Many pundits are pleading for the nearly 80 million people who voted for Biden to try to understand those who did not, but it is time to implore the less than 74 million who voted for Trump to take off their rose-colored glasses, confront what is at the core of the Trump movement and reject White grievance and Black disenfranchisement. Unless they do, there will be no healing, no reconciliation and no multiracial democracy.” (Rubin, 2020)
Being comfortable with this vision of exclusivity is a form of racism. It's a twisted world view that says that people that look like me deserve to dominate the American political, economic, and even spiritual leadership landscapes. Implied is a superiority complex tied to race and national origin. Embedded within, undergirding this exclusionary mindset is the long-enduring lie that one race of people built America.
Its close companion lie is that white people aren't descendants of immigrants or that descendants of white immigrants deserve a higher status amongst other people because white immigrants "founded our democracy."
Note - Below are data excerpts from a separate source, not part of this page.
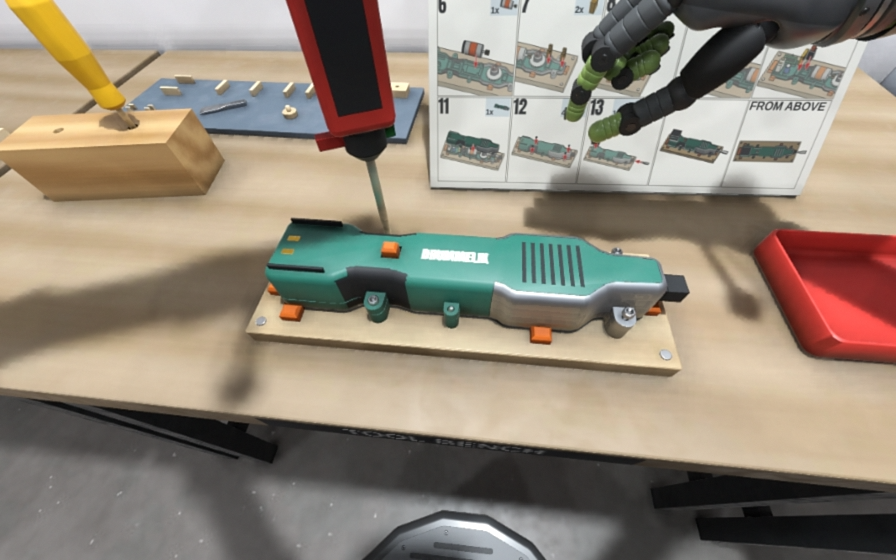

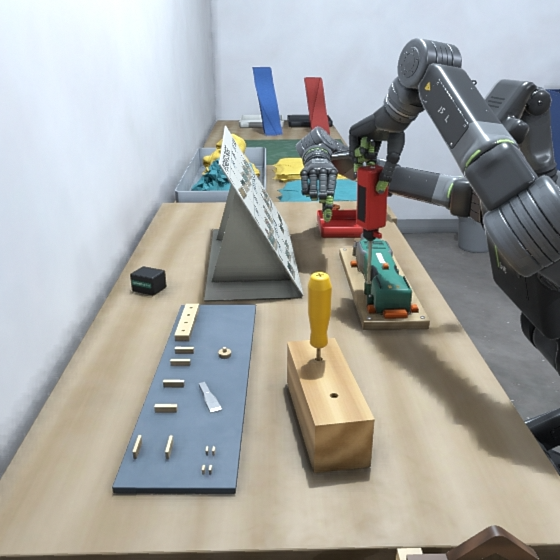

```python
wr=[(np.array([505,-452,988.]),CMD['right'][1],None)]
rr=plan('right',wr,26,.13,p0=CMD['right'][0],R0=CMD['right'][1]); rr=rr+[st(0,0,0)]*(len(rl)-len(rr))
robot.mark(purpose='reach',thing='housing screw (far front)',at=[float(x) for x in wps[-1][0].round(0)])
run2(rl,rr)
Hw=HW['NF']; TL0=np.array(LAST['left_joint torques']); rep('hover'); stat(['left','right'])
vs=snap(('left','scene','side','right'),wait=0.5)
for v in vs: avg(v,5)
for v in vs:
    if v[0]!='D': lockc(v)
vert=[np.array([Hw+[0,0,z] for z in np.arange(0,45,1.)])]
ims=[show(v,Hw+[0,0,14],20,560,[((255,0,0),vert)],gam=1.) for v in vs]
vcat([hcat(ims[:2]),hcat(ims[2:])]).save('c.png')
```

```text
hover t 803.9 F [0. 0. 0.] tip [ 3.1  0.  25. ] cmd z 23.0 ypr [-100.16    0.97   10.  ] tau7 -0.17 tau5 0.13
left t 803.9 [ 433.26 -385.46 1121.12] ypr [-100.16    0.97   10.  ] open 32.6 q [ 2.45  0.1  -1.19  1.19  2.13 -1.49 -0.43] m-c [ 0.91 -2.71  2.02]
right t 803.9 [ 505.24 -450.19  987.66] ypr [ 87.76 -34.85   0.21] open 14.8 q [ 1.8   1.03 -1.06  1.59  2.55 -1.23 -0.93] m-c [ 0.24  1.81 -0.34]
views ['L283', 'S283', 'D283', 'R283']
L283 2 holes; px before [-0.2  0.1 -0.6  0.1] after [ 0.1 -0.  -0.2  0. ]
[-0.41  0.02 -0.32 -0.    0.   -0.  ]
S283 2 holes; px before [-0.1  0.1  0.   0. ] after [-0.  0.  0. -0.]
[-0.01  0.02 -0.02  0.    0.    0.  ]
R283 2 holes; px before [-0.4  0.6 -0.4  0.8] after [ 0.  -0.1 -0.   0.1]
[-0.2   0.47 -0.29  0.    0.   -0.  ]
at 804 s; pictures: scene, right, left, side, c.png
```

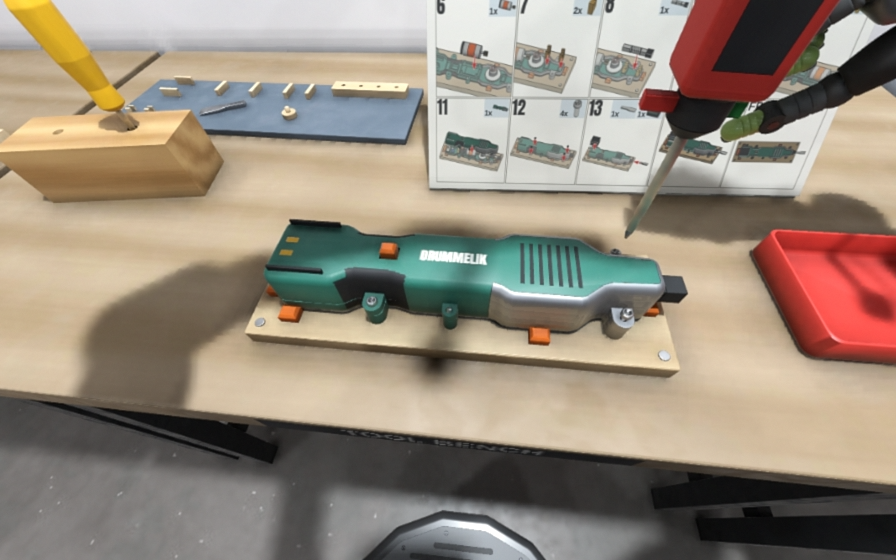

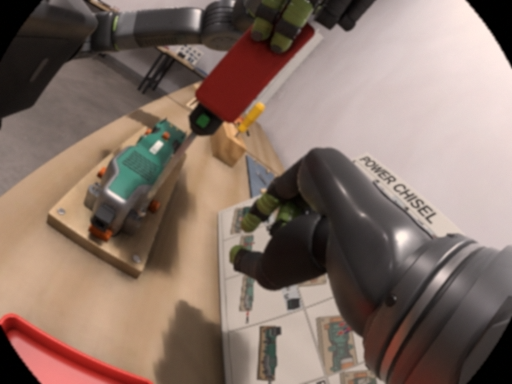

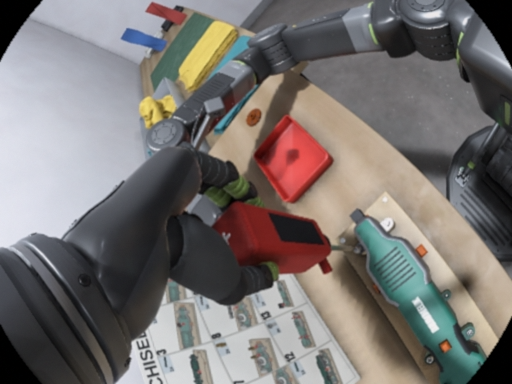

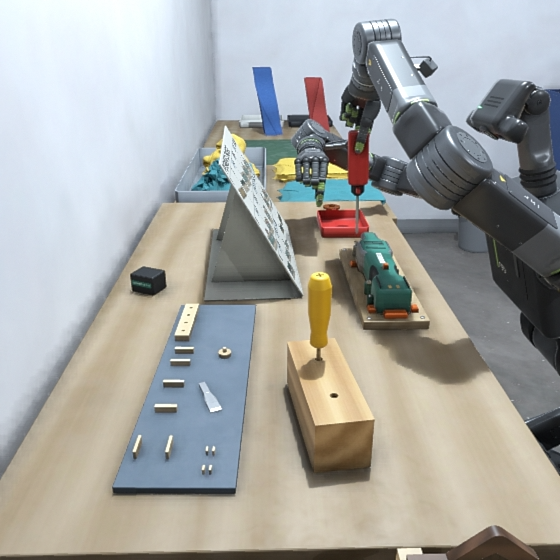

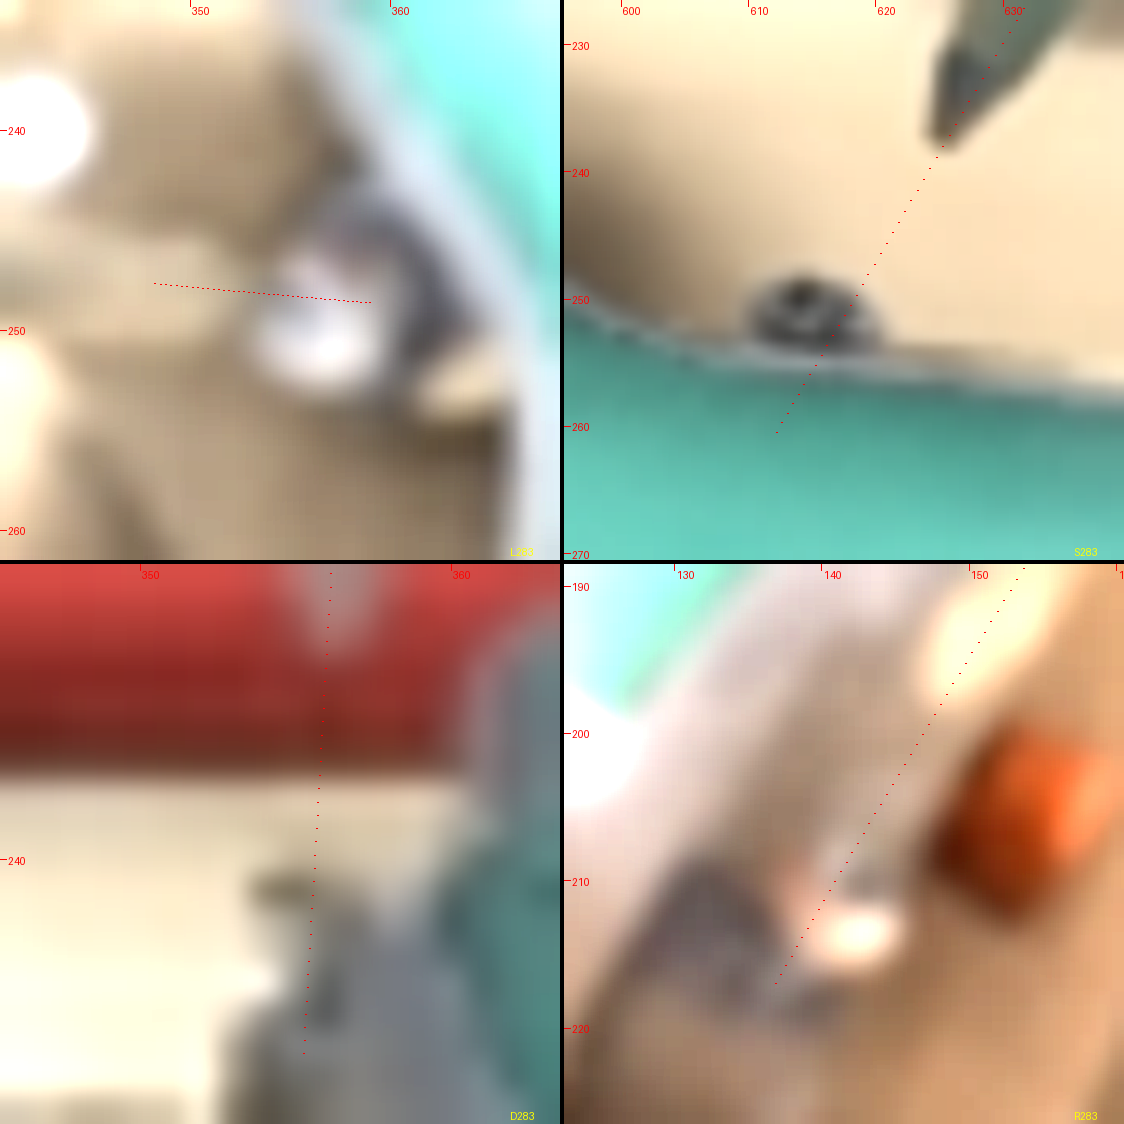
These enduring lies support the thought that being born white eliminates the concept of meritocracy. It ignores our country's very founding principles that say all men are created equal and have the same unalienable rights bestowed by God. It says that because I was born white, it trumps any education, talents, efforts, or any other possible credential that you have as a minority.
Because I haven’t heard many Republican leaders or evangelical leaders, for that matter, “confronting” or “rejecting,” I cannot believe that they see that America is indeed in need of “healing” and “reconciliation.” Instead of contending for a “multiracial democracy,” they have embraced Trump’s vision of America.